Ketiga (3) Â Sering kali, akar penderitaan kita bukanlah kemalangan, melainkan harapan kita sendiri. Â Mungkin, latar belakang moral filsafat Stoa, dengan segala nuansa pemikirannya, dapat dirangkum dalam pepatah Marcus Aurelius berikut ini: hindari menumpulkan imajinasi Anda dengan merepresentasikan kemalangan pada diri sendiri setiap saat, jangan biarkan prospek bencana di masa depan menimpa. Anda dan Ketika Anda menghadapi kesulitan, bekali diri Anda dengan keberanian untuk menjawab pertanyaan berikut dengan jujur:
 "Apa yang tidak dapat ditanggung dan ditanggung?" Melakukan hal itu, simpul sang filsuf kaisar, dapat membawa kejutan besar, ketika Anda memahami tidak selalu kemalangan yang menimpa Anda dan tampaknya begitu tak tertahankan, melainkan kontras antara harapan dan kenyataan Anda : a]  Jika Anda merasa malu karena keinginan dan dugaan Anda salah, tidak ada yang menghalangi Anda untuk memperbaiki opini Anda (berubah pikiran adalah tindakan kebebasan yang ampuh); b] Jika tidak mampu melakukan apa yang menurutmu benar mengganggumu, maka yang terbaik adalah melipatgandakan upayamu untuk melakukannya. Dan c]  jika Anda tertimpa sesuatu yang di luar kendali Anda, "jangan cemas, karena itu bukan salah Anda."
Kapal karam berlayar dengan gembira;  Diogenes Laertius  menceritakan  Zeno dari Citium, pendiri Stoicisme, adalah seorang pedagang makmur hingga usia 30 tahun, ketika ia terdampar di dekat Piraeus, di barat daya Yunani, dan di sana ia bertemu dengan seorang penjual buku yang meminjamkannya sebuah karya sejarawan; Xenophon yang membuatnya terpesona.

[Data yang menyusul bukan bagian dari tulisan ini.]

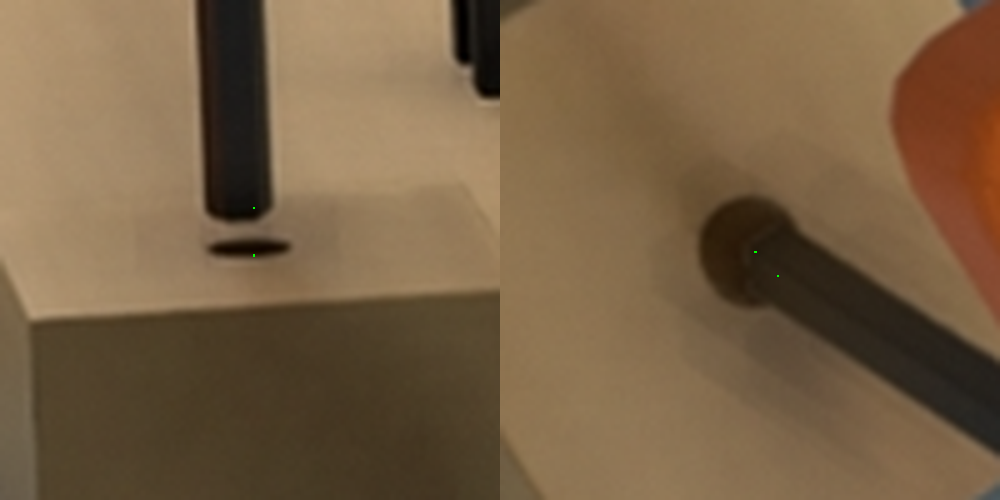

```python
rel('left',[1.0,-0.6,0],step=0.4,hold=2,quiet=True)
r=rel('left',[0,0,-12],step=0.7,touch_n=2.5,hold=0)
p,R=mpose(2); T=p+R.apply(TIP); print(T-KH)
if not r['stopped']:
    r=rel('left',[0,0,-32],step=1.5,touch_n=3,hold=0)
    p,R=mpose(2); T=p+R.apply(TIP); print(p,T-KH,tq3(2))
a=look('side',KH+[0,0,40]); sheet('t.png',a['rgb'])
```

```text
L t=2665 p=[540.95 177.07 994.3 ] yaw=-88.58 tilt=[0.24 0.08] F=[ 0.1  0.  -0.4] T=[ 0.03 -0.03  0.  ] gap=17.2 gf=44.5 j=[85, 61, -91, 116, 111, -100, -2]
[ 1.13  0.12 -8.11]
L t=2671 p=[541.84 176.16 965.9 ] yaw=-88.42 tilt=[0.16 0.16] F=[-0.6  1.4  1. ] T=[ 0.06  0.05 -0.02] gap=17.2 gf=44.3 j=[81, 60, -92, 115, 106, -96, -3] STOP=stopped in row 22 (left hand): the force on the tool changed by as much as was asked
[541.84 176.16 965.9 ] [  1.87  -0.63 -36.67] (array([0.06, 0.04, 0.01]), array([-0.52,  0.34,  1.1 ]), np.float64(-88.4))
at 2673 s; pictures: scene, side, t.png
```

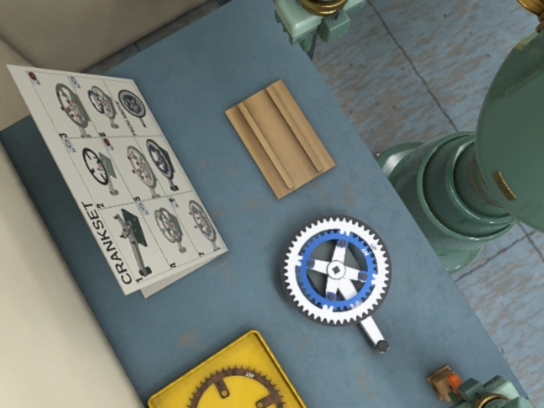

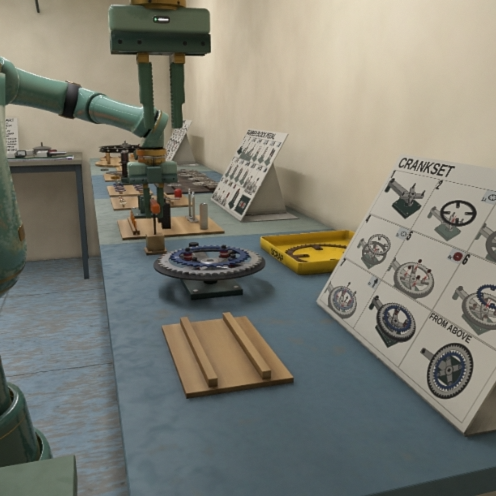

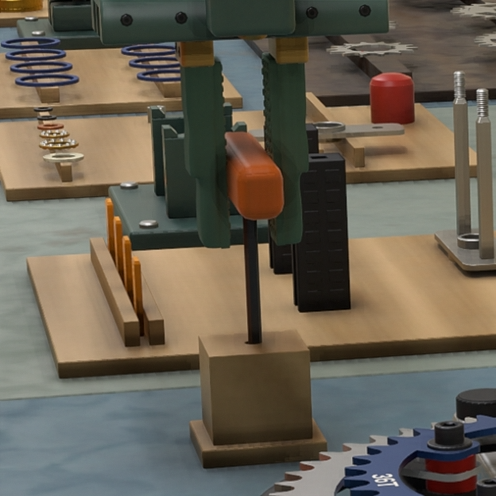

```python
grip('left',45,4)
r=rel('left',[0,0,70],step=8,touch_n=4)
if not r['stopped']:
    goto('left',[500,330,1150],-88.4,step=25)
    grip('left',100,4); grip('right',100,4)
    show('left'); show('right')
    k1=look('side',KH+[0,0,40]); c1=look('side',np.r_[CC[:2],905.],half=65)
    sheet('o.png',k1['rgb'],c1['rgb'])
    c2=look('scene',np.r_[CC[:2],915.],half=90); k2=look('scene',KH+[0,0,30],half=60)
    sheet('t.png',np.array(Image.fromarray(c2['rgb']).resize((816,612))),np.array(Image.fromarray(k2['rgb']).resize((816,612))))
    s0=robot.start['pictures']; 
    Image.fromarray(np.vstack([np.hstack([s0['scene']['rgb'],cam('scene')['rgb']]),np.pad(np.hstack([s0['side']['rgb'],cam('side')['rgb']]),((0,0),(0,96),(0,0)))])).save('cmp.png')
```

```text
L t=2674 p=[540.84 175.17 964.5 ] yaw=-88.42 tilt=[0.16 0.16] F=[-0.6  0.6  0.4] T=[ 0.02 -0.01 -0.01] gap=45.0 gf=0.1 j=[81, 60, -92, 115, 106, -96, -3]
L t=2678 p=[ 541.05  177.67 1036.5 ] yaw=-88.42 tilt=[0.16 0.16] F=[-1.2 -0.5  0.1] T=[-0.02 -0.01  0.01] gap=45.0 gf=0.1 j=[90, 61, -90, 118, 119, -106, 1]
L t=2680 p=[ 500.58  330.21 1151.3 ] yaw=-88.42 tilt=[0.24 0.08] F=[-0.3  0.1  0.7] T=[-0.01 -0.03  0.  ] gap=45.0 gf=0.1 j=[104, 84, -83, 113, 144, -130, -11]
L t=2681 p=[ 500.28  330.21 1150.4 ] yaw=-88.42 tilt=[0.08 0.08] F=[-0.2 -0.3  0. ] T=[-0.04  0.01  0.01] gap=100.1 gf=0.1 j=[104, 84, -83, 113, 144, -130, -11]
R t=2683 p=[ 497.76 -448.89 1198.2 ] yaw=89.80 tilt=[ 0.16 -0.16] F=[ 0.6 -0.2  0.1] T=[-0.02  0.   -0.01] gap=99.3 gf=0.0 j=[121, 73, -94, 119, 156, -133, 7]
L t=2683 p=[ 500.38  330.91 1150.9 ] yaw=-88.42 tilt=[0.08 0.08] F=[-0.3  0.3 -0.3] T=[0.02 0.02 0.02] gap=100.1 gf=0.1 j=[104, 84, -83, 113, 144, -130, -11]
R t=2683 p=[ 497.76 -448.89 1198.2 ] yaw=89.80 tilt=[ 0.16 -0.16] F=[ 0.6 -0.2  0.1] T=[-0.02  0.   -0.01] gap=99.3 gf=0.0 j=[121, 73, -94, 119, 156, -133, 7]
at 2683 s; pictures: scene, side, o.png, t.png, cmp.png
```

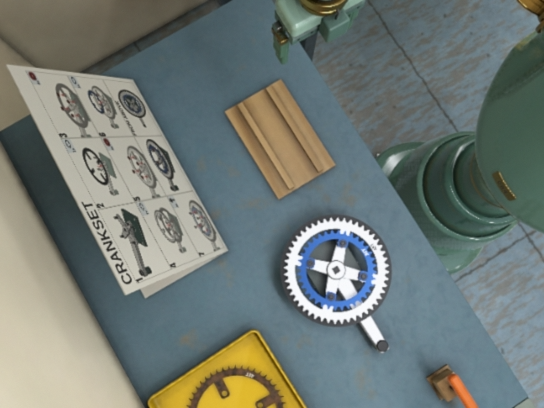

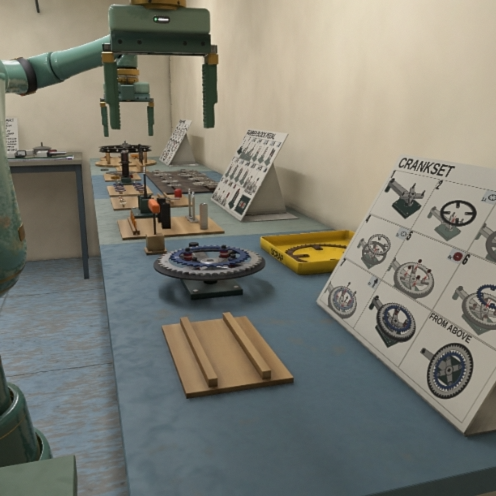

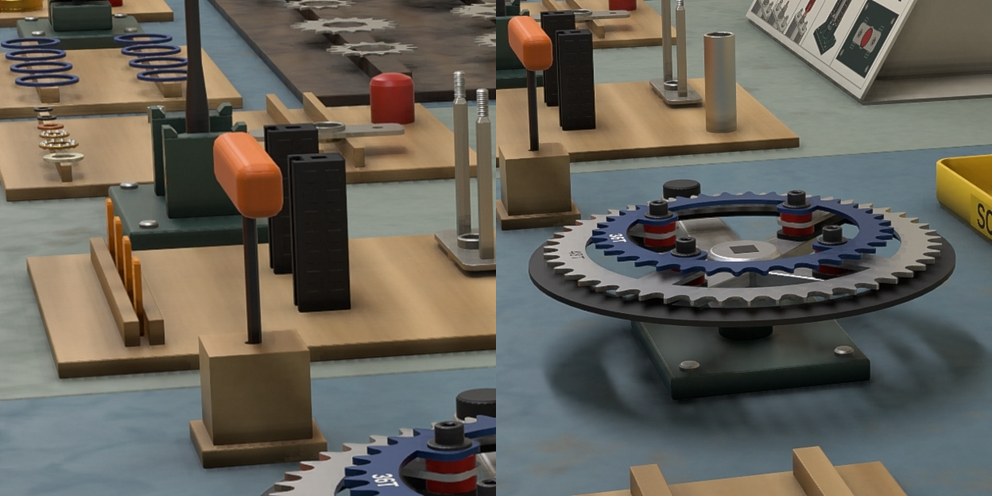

Setelah menyelesaikannya, Zeno bertanya kepada penjual buku di mana dia bisa menemukan orang-orang berbudi luhur seperti yang dijelaskan dalam buku tersebut, dan dia menyuruhnya untuk mengikuti seorang pria yang lewat di depan mereka pada saat itu: itu adalah Crates, seorang filsuf sinis yang telah menyumbangkan segalanya. warisannya kepada sesama warga negaranya untuk mengabdikan sisa hidupnya pada pengembangan kebajikan.
Anekdot tentang kapal karam Zeno ini merangkum dengan baik pelajaran paling penting yang Stoicisme telah wariskan kepada kita demi kesejahteraan kita: Â kita harus hidup di sini dan saat ini, karena kesulitan dapat terjadi kapan saja; kemalangan bisa memberikan pembelajaran terbaik jika kita tahu bagaimana memandang langit di balik badai; keutamaan dan kesejahteraan orang bijak bukanlah barang cuma-cuma, karena hanya dapat dimiliki oleh mereka yang berani melakukan kerja keras perenungan dan penanaman untuk menyelidiki melampaui kegelapan.